We watched the documentary "Babies" tonight.  It follows the early years of 4 babies around the world; Japan, Mongolia, Africa, and of course, the US. It proves that babies will be babies, kids will be kids, and siblings will be siblings, no matter where in the world they live. The opening scene is of two African babies playing with rocks and a plastic water bottle. Within minutes they are hitting each other and the younger brother bites the older one. The contrast of the scenes are anything but subtle leaving me feeling somewhat embarrassed to be American (Although the Japanese weren't too far off from the Americans.) How should I feel after seeing the baby American sitting in baby music class(not that my babies didn't take baby music, because they did) to then pan back to the little African licking up water from a mud puddle only to be joined  by his laughing brother and the Mongolian boys crawling around with the cattle and sheep giggling and smiling? Embarrassed is the only word that comes to mind.

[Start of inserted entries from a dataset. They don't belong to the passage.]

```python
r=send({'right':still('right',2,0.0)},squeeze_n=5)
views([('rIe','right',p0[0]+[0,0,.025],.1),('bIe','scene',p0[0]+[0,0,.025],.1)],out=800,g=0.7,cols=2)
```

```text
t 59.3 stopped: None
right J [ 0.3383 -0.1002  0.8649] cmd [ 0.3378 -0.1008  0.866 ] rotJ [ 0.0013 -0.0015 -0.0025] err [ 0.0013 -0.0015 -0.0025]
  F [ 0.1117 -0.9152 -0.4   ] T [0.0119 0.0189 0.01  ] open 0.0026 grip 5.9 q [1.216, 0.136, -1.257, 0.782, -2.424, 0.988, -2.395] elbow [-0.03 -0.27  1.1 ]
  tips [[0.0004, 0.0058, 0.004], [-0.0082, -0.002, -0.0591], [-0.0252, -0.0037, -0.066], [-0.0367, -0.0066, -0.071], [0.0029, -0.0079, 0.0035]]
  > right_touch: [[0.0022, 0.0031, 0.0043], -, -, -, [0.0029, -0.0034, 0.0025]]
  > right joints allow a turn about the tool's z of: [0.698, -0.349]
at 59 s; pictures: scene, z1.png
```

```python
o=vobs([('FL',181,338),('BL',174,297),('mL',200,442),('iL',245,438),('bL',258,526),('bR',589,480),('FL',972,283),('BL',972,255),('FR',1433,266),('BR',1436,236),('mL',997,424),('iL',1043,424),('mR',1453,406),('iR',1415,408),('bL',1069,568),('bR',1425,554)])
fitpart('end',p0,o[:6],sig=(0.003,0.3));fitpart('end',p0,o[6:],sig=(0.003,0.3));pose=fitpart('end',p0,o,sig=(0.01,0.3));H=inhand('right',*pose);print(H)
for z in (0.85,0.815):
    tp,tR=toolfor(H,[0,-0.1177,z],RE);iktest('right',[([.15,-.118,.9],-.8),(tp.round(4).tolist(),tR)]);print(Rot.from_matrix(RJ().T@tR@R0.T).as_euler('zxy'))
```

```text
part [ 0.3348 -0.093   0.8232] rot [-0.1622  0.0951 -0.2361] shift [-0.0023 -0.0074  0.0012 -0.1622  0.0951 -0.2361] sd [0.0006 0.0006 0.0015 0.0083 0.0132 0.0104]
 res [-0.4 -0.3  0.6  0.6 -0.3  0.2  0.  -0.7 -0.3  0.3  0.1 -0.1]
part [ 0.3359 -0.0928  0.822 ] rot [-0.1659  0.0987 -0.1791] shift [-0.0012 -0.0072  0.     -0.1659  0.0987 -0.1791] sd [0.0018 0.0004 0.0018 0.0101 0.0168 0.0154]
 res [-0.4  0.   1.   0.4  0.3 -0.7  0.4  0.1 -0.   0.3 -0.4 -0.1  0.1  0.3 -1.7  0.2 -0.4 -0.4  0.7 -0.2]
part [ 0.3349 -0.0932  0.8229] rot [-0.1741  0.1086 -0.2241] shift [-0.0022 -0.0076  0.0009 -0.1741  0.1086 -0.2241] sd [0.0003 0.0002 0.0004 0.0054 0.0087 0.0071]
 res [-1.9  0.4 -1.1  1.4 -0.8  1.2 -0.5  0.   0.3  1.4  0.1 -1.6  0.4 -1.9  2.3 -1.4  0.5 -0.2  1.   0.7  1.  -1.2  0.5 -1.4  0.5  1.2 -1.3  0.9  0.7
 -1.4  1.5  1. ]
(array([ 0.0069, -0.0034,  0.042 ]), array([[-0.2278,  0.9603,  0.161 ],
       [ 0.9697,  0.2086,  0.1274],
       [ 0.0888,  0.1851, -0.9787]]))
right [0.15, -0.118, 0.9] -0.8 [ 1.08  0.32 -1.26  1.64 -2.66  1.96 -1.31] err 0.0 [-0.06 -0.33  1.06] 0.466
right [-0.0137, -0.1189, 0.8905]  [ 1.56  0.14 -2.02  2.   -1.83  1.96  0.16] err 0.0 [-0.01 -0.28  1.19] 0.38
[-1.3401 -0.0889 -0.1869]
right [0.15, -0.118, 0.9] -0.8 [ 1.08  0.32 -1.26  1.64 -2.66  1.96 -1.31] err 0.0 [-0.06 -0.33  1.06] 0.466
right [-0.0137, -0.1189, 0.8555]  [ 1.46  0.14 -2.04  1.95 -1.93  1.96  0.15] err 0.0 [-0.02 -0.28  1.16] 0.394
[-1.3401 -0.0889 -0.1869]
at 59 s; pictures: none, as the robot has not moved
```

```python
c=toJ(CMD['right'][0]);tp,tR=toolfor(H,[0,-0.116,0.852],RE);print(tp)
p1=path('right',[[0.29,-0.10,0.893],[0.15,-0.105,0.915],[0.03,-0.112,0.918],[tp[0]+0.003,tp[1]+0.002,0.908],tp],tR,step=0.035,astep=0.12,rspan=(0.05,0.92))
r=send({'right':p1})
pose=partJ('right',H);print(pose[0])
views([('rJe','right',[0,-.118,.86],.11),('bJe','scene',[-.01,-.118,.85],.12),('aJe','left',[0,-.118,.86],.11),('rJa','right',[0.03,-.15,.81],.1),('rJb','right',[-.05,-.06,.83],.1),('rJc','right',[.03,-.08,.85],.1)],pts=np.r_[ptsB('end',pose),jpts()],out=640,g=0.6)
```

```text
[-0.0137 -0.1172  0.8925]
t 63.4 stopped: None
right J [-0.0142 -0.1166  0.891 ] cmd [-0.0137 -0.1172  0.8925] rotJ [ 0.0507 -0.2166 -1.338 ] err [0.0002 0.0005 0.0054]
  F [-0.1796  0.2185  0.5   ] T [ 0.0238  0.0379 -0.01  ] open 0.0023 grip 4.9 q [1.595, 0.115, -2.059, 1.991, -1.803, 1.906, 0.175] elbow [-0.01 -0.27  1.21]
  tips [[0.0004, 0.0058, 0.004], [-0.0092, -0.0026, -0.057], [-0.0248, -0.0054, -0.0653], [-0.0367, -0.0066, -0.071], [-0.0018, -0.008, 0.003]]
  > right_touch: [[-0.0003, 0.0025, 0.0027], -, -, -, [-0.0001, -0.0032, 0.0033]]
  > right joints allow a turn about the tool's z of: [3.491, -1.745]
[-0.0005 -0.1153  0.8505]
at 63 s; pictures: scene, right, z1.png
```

This brings me back to the mango and ginger root story Andy and I like to tell. We traveled to an island called Dominica (not to be confused with the Dominican Republic) when I was about 8 weeks pregnant with Adi. Being newly pregnant with our first child we were quickly captivated by a little boy we met there. He must have been around 8 months old and was walking.  The only toys we ever saw him play with were a mango and a ginger root. He was an obviously happy child and obviously well developed seeing as he was walking well before the norm. 

On our return back to the states we began spreading the word that Baby Einstein videos were not, after all, the only way we can have smart babies. Who would have though? Nature, love, attention, a few objects to hold in the hand, that is all our babies needed!  Let me quickly say that our children do own more than a bowl of fruit to play with, not that it hasn't crossed my mind to leave them with nothing but apples as I wade through princess dolls and singing dump trucks.  In fact I am embarrassed with the amount of things that they  own.  The fact of the matter is, we BUY them these things. It makes them happy and in return we are happy. Then the new shinny toy gets swept under the couch or lost on the floor of the car  and forgotten by the happy child.  The child is still happy, and we buy them MORE.
Its a vicious cycle. One that I think I'm not alone in. We fight it but we lose, a lot.
But when it is all said and done, my babies are most like the....drum roll please.....Africans. And not just because 50% of them are African, but because they are happiest when left alone outside with unlimited dirt and rocks!! Where ever we go, they find the rocks. The rocks usually come home with us.  And in lieu of sand, our sand box is filled with rocks.